This time offers, probably also for the concept of martiality, a chance of evolution.
Greeks defined the god Ares as brutal, murderer and above all βροτολοιγός, destroyer of men. He represented the concept of the ferocity of war, of the blood war demands, of the total destruction of the human community war generates. A god as scary as unavoidable.
Romans replaced Ares for Mars. Mars, with Rhea Silvia was the mythological father of Romulus and Remus: Romans perceived themselves as descendants of divine lineage, of a god who was originally the god of fertility, of abundance.
In fact, Romans defined Mars as shining, perfect, protector of the woods. But also obviously the one who goes into battle. It is interesting to note that, with an indolently Italic trait, he was also defined as incostant and avenger.
War is war, of course. Yet the god who embodies a concept which evolves. He is no longer just a fierce god. Rather he is a god who would like to stay calm, take a stroll in the countryside, possibly dating with some beautiful girl. War is a cruel duty, a kind of job or a response to an offense. But a peaceful condition is the main target.
This, roughly, is the sense of martiality that has shaped the mentality not only of Italians but of many areas of the world during these last two thousand and eight hundred years.
History is a constellation of traumatic events. A trail of blood and atrocity that spans the centuries. So far, from the WWII on, in much of the Western countries, we live in a bubble in which belligerency takes equally raw, yet not military, forms. Elsewhere this is not the case, in the blissful indifference of those who, despite everything, are cozy and warm in their homes.
We translate budo (武 道) as martial way. Many pages have been written on these ideograms. We talked about them too. How 武 reveals the will to end a riot or a war using some weapons. Semantics that see war as a tool in order to achieve peace. Combat as a last chance after every attempt has been done.

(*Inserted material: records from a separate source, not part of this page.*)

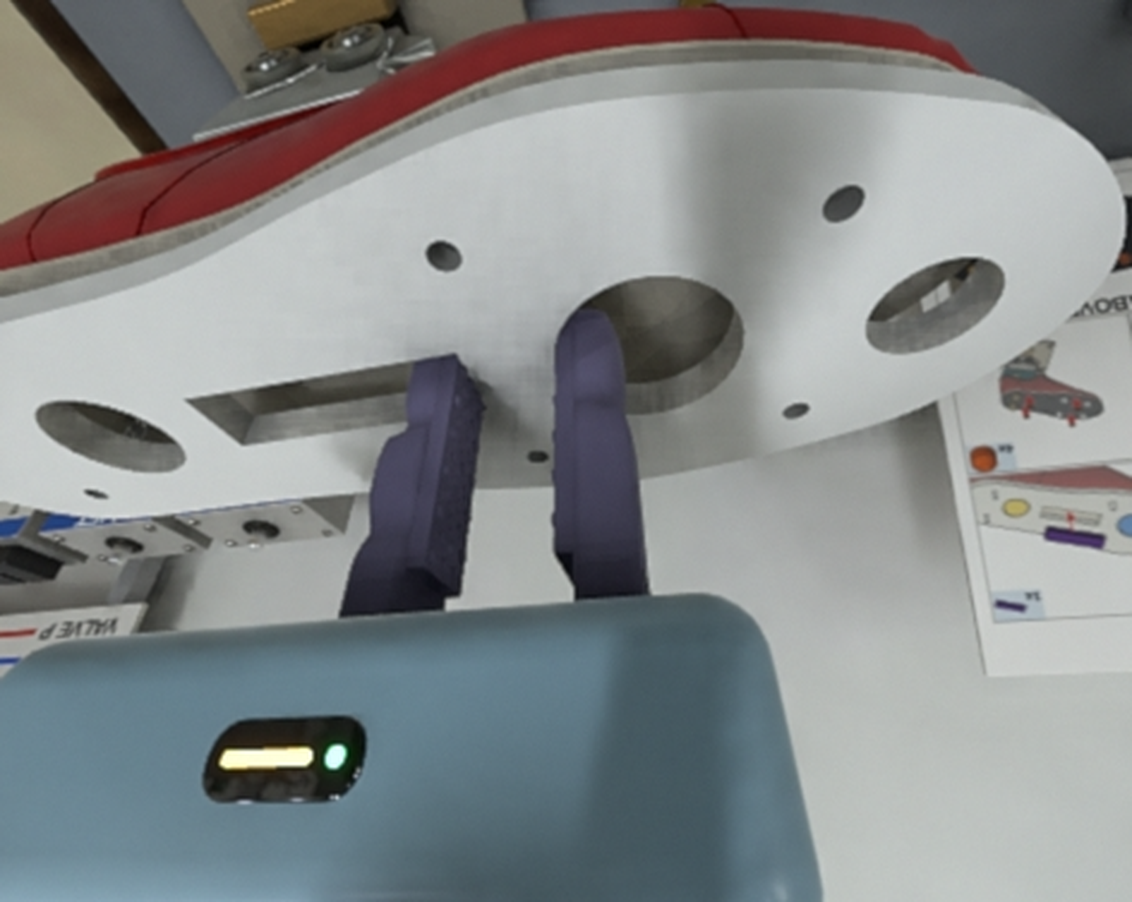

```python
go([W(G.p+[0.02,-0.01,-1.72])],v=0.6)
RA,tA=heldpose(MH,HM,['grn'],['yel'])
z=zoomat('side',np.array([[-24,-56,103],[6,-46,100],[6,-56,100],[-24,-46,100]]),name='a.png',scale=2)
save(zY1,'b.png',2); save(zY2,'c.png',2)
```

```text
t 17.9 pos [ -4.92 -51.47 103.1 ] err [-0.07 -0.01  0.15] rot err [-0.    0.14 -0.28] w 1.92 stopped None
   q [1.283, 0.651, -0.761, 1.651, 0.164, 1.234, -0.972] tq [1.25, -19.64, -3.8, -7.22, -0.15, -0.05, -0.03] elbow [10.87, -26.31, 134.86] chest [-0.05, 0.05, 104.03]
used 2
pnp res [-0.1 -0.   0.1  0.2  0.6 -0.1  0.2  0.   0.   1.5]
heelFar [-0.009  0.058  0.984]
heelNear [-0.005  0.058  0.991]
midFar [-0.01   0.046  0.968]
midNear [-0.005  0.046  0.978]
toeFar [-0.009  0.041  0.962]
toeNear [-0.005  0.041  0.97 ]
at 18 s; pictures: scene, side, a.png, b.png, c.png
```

And if this interpretation merges with the most popular interpretations when talking about Aikido as the “art of peace”, to what extent those who step on a tatami can be defined “martial artists” ? Especially since that little phrase that is deliberately ambivalent: Aikido wa ichiban budo desu 合 気 道 は 一番 武 道 で す: Aikido is first of all a martial art / Aikido is the best martial art …
What is martiality? And how has it evolved in this parenthesis of Covid-19 which is gradually closing in the coming times?
Are we Ares’ great grandchildren? Bloody destroyers of others’ joints just because “after all we all come to the Dojo to sweat and not to be ballerinas”?
Are we bipolar great-grandchildren of Mars? When we are triggered, we beat others with fury, just to settle down, in a moment, acting like vanilla Buddhas?
Are we “martial” in the sense that we have become more or less unaware soldiers who need the caress and whip of a general, because it is more convenient to copy a personality than having our own? And, if so, why do we fight others’ battles and wars?
Perhaps it would be appropriate to start being martial again because it is in …March that life is reborn, with spring that mysteriously and unfailingly binds heaven and earth in a promise of life.
Our practice may have a thousand labels, all of them with a value. It can be traditional, it can be dynamic, it can be sincere. It can be many things.
But fundamentally it must be alive, open, welcoming, capable of helping oneself and others to remove fears. Capable of dialogue. Capable of action and imagination. Able to extinguish the war by understanding the conflict and to feed the chances for fruitful growth. In real as in virtual.
Basically Homer already thought so in his Hymn to Ares:
Hear me, helper of men, giver of dauntless youth!
Shed down a kindly ray from above upon my life,
and strength of war, that I may be able to drive away
bitter cowardice from my head
and crush down the deceitful impulses of my soul.
Restrain also the keen fury of my heart which provokes me
to tread the ways of blood-curdling strife. Rather, O blessed one,
give you me boldness to abide within the harmless laws of peace,
avoiding strife and hatred and the violent fiends of death.